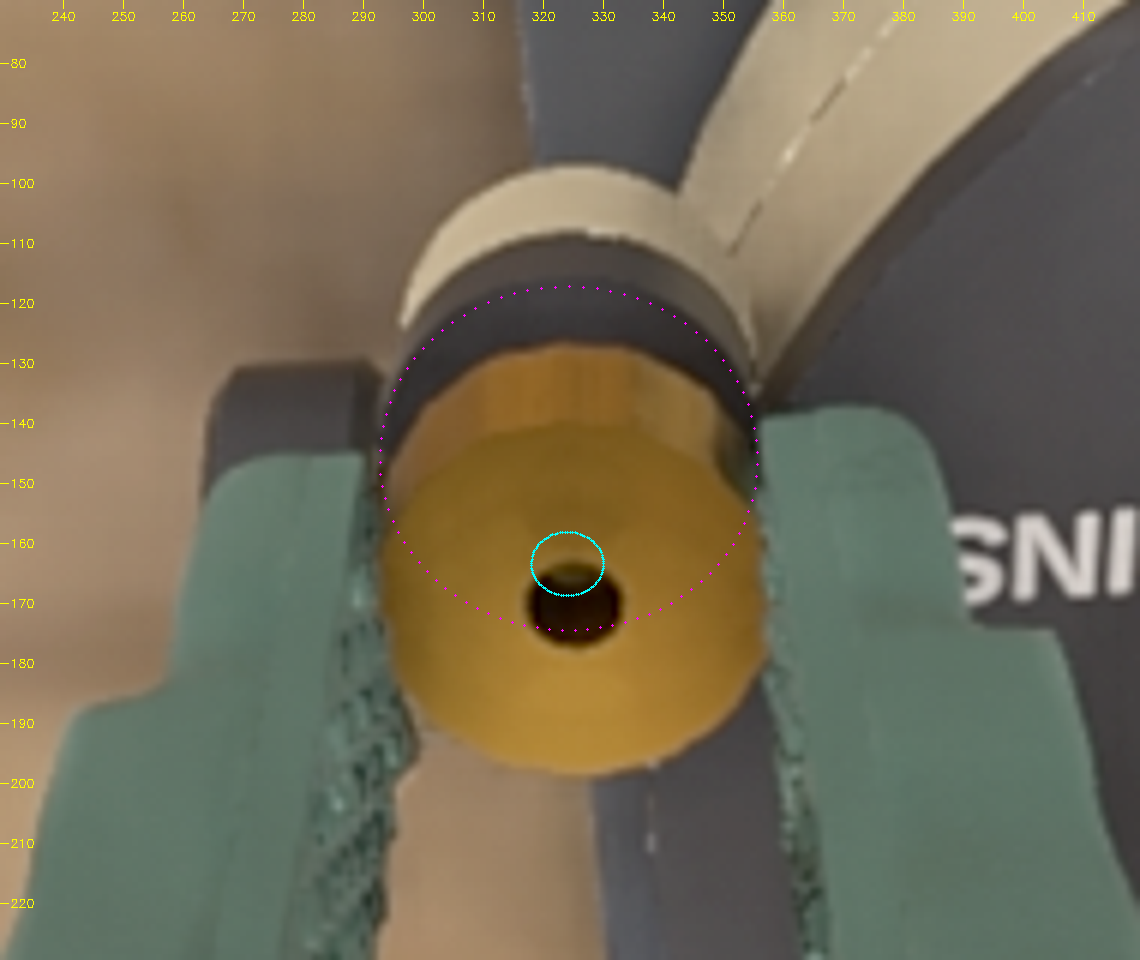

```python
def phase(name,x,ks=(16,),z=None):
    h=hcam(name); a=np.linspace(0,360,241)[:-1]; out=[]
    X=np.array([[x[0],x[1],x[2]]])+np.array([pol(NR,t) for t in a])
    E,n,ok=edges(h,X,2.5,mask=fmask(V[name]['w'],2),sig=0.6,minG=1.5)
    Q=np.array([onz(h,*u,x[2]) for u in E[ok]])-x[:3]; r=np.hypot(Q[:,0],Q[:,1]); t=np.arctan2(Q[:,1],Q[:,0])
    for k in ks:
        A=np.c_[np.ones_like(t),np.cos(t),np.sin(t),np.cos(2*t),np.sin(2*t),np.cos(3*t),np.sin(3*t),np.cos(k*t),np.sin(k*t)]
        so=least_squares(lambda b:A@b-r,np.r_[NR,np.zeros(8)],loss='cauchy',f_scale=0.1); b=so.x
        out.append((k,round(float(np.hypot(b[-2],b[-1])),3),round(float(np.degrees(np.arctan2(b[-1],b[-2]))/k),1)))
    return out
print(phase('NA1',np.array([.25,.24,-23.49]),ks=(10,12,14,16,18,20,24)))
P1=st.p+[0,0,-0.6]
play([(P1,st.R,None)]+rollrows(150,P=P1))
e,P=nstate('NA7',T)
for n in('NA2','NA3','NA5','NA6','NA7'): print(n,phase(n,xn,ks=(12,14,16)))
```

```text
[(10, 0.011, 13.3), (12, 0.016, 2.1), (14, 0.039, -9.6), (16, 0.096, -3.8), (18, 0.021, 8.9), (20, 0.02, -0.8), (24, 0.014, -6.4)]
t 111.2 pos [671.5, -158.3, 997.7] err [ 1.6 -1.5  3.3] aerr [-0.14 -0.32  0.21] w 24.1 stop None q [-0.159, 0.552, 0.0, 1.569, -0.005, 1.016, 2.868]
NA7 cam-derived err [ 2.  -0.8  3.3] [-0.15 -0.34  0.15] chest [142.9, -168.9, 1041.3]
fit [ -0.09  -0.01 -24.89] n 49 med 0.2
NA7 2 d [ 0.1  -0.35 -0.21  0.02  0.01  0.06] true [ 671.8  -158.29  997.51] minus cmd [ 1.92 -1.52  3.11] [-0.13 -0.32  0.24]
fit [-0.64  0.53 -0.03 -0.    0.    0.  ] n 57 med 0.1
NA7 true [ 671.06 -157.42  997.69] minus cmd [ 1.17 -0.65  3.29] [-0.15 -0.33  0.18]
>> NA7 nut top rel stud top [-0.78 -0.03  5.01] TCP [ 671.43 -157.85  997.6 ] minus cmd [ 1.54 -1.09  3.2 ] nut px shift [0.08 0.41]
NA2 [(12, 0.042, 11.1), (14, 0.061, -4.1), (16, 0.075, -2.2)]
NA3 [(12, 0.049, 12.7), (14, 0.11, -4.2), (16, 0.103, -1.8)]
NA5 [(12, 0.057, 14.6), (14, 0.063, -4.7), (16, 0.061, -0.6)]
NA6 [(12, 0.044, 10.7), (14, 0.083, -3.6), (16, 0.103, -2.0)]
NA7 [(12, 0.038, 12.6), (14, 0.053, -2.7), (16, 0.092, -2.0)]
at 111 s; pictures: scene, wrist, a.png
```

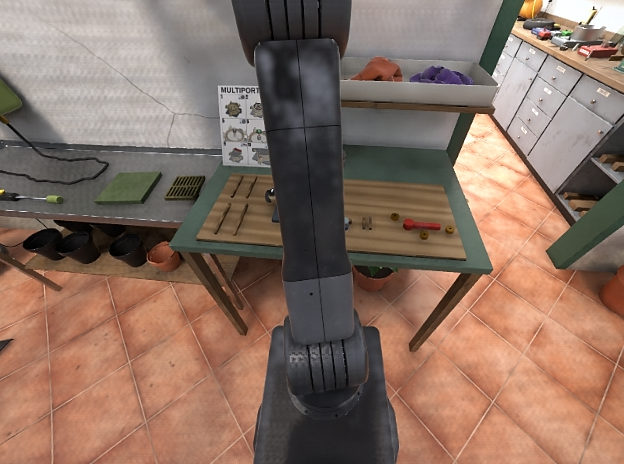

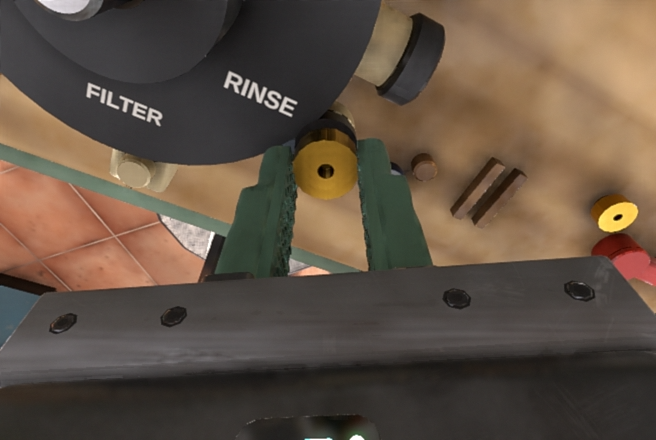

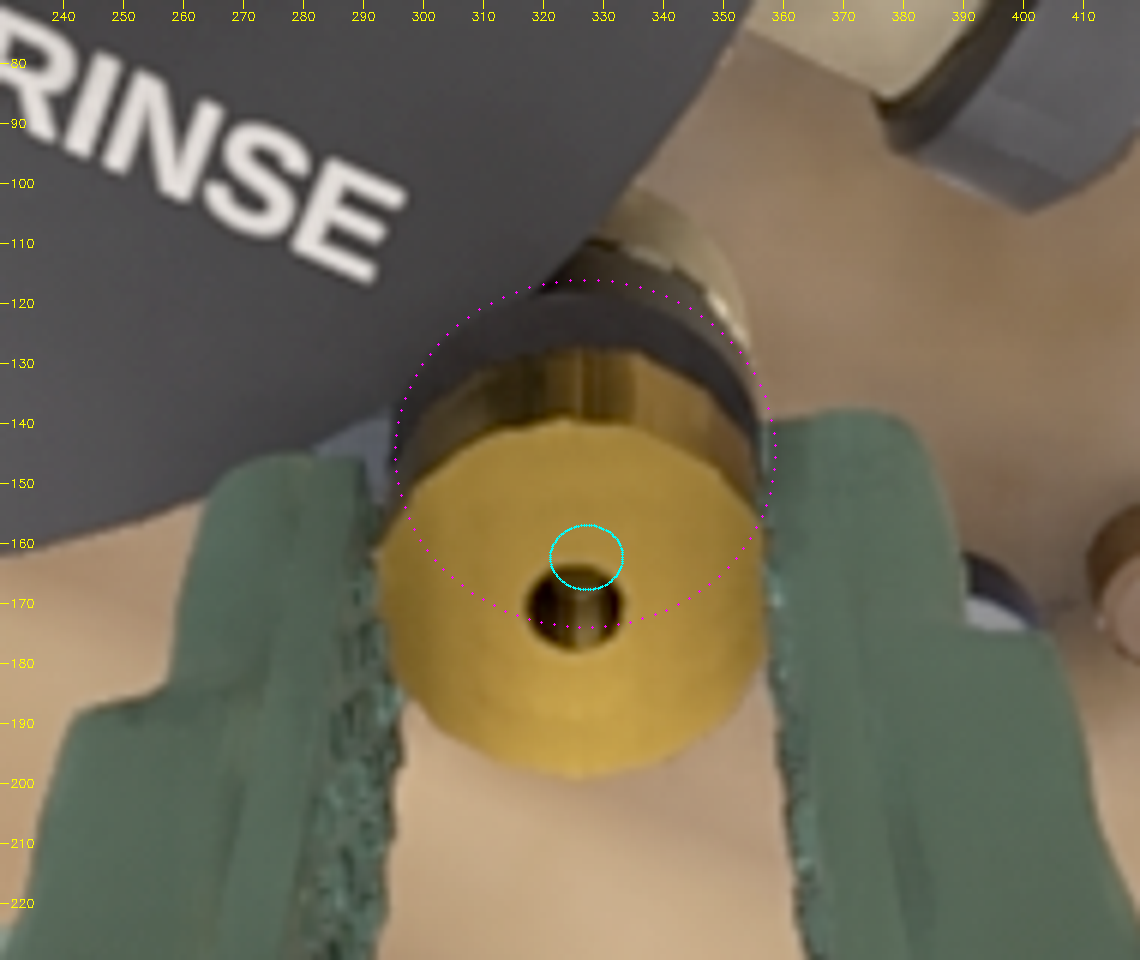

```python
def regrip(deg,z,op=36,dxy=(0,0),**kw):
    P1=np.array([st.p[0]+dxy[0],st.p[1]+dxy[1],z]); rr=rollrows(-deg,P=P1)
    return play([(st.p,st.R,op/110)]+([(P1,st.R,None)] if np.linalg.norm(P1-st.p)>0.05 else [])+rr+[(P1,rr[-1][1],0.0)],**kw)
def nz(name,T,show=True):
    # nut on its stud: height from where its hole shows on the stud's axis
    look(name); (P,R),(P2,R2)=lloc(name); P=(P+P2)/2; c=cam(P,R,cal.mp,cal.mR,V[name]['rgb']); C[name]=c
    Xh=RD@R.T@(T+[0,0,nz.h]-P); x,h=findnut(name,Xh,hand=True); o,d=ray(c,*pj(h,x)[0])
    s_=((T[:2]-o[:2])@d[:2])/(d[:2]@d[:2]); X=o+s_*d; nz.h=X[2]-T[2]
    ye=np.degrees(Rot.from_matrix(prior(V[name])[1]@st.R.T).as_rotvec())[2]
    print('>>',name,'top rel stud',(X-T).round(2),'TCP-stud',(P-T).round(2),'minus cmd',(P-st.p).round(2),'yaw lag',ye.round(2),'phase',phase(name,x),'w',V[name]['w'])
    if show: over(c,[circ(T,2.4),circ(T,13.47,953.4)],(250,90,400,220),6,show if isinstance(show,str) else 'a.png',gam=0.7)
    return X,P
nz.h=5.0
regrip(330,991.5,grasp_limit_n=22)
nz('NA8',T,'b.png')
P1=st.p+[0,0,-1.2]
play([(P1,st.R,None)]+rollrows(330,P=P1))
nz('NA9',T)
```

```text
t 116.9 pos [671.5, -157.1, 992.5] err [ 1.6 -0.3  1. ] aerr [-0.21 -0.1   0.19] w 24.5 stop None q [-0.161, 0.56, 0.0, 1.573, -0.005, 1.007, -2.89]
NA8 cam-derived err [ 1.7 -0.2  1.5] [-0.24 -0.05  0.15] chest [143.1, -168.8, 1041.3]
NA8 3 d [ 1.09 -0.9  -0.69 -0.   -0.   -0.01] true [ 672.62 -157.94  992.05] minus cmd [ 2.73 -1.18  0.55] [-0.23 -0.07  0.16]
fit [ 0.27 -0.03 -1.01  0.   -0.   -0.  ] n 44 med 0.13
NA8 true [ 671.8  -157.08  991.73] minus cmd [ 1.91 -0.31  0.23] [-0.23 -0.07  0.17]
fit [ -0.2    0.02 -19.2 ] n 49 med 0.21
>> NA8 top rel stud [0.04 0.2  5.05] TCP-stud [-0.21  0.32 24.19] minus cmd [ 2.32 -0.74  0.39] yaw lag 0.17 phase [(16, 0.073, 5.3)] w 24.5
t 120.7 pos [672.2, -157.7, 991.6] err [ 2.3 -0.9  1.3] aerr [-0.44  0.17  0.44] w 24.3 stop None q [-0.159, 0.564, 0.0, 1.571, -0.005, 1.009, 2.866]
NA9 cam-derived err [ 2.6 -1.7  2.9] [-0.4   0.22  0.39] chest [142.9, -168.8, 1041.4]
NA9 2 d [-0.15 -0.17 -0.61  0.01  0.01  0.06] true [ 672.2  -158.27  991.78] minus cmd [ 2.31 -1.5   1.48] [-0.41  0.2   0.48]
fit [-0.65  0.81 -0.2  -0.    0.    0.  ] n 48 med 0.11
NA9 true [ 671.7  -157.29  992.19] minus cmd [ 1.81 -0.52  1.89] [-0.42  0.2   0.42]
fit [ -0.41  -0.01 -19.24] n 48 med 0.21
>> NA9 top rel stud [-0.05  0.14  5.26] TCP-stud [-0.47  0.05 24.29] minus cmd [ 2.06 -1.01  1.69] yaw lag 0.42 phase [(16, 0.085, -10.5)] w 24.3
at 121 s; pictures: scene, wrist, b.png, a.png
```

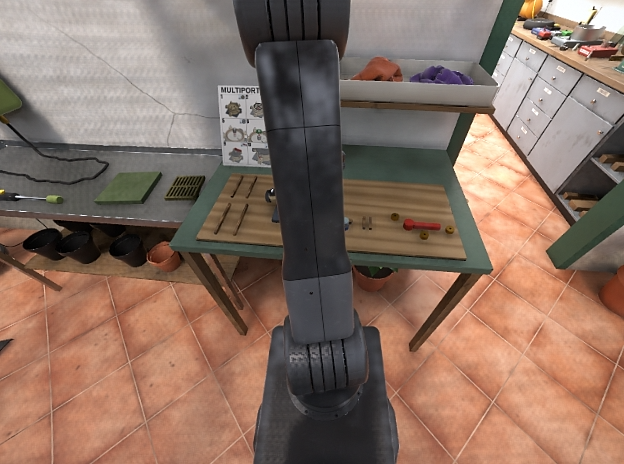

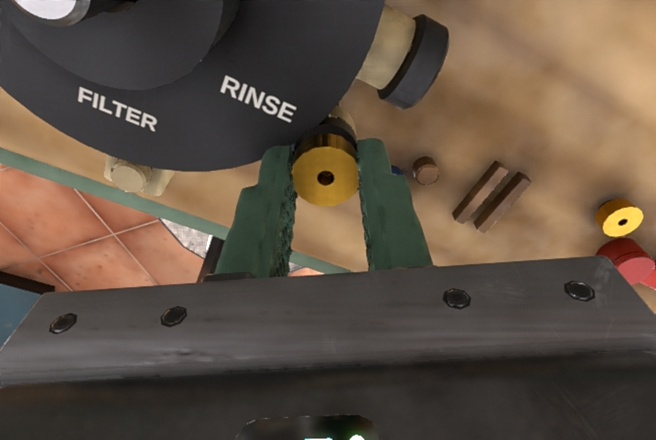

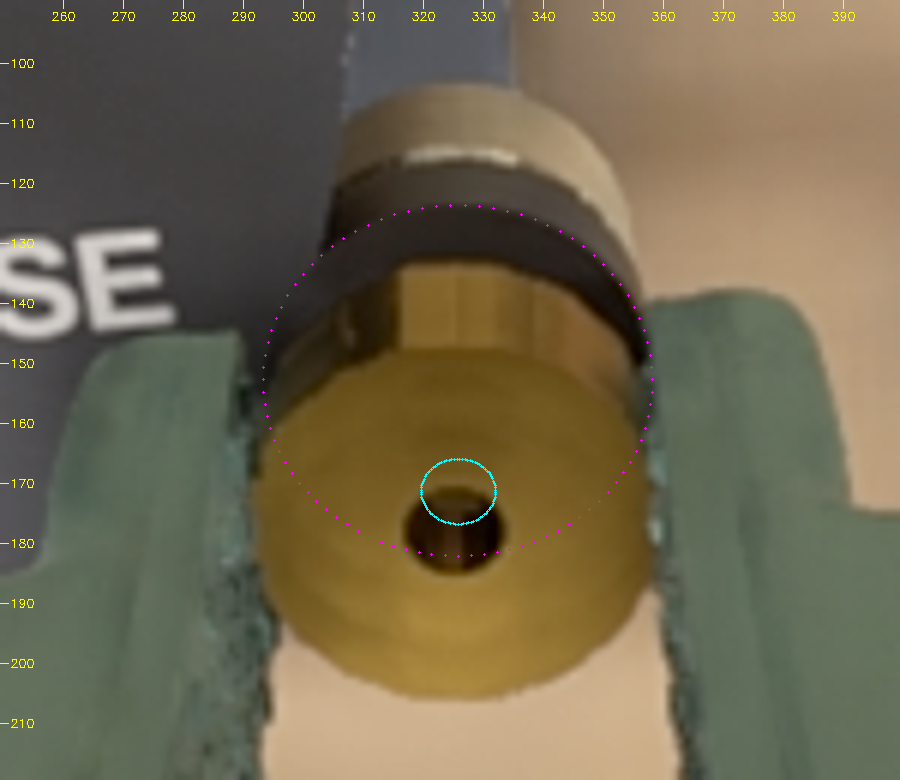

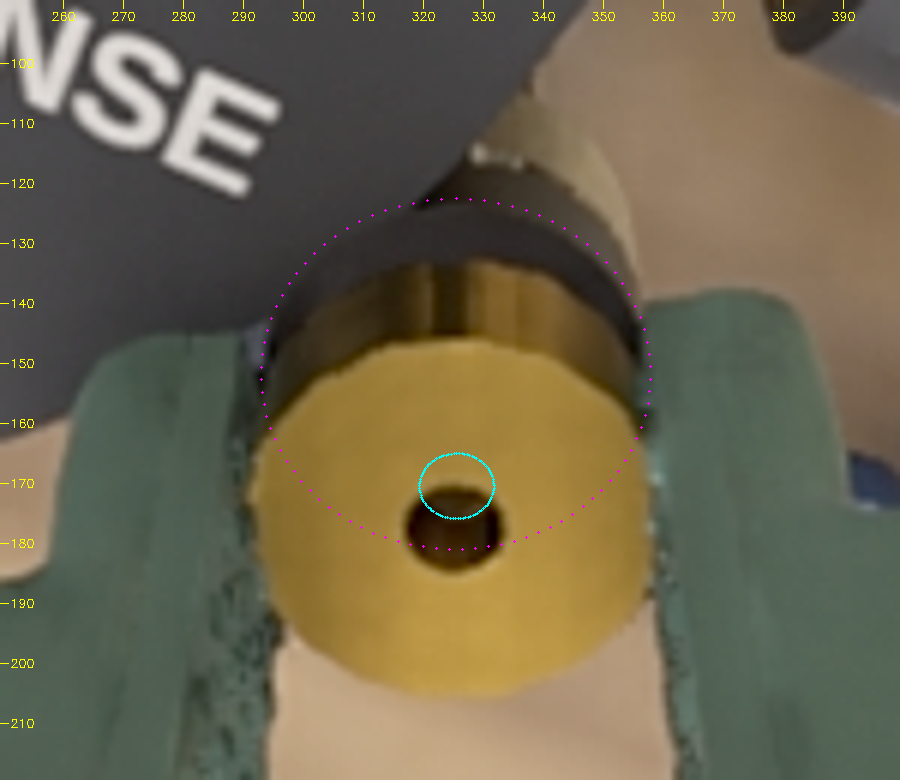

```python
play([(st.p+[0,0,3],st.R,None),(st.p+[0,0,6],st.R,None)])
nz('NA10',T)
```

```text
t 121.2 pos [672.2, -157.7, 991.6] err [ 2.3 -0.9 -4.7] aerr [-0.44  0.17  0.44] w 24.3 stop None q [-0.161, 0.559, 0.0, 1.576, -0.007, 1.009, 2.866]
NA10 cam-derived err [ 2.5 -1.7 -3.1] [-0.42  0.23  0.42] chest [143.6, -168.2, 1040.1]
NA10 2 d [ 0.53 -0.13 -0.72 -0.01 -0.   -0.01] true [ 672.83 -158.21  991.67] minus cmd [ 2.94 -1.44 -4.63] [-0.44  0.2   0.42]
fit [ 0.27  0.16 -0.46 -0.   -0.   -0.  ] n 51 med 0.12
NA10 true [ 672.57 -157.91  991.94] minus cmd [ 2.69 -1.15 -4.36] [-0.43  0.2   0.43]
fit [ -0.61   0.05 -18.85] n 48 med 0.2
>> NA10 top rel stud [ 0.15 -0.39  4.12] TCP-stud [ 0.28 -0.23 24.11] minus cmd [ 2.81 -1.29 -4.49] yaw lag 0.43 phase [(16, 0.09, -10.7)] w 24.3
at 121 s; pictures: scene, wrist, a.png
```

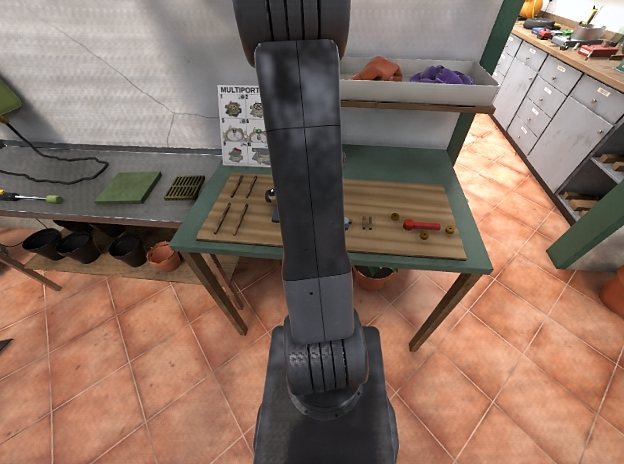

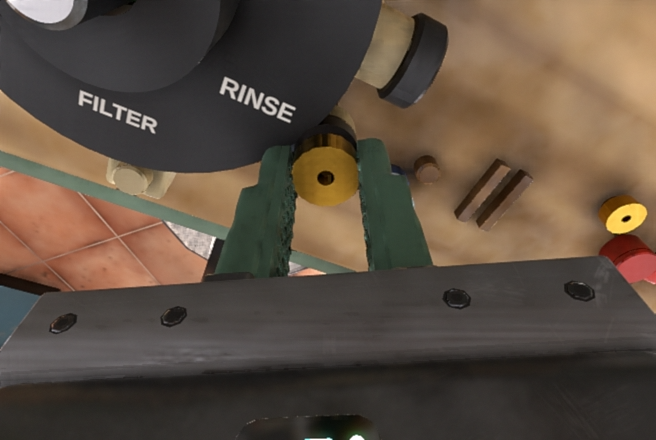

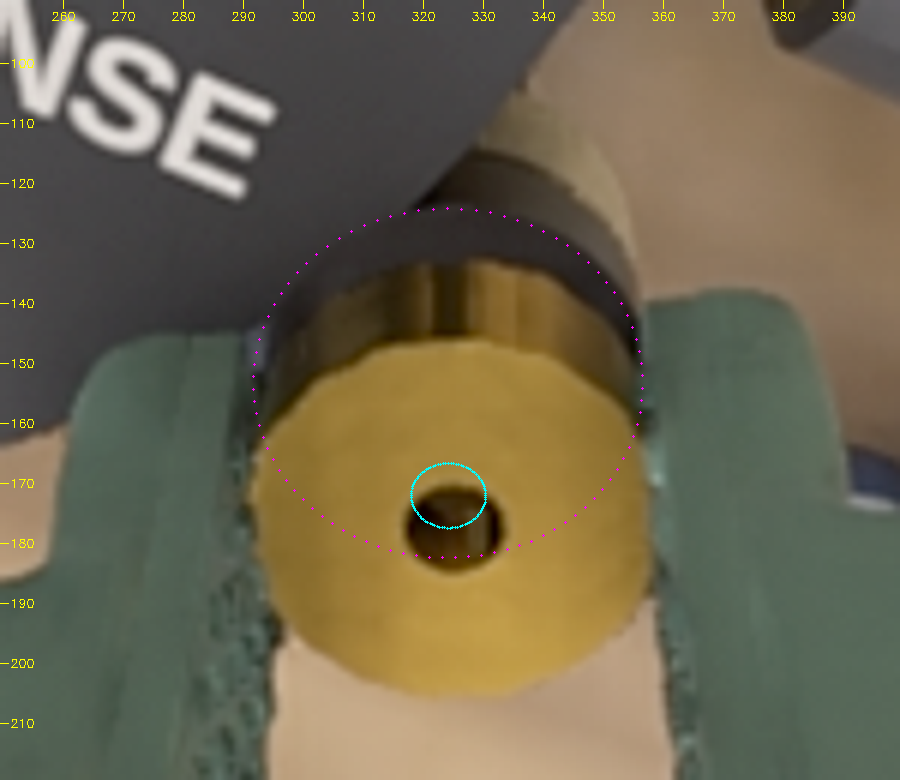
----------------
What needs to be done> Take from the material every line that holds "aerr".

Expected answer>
t 111.2 pos [671.5, -158.3, 997.7] err [ 1.6 -1.5  3.3] aerr [-0.14 -0.32  0.21] w 24.1 stop None q [-0.159, 0.552, 0.0, 1.569, -0.005, 1.016, 2.868]
t 116.9 pos [671.5, -157.1, 992.5] err [ 1.6 -0.3  1. ] aerr [-0.21 -0.1   0.19] w 24.5 stop None q [-0.161, 0.56, 0.0, 1.573, -0.005, 1.007, -2.89]
t 120.7 pos [672.2, -157.7, 991.6] err [ 2.3 -0.9  1.3] aerr [-0.44  0.17  0.44] w 24.3 stop None q [-0.159, 0.564, 0.0, 1.571, -0.005, 1.009, 2.866]
t 121.2 pos [672.2, -157.7, 991.6] err [ 2.3 -0.9 -4.7] aerr [-0.44  0.17  0.44] w 24.3 stop None q [-0.161, 0.559, 0.0, 1.576, -0.007, 1.009, 2.866]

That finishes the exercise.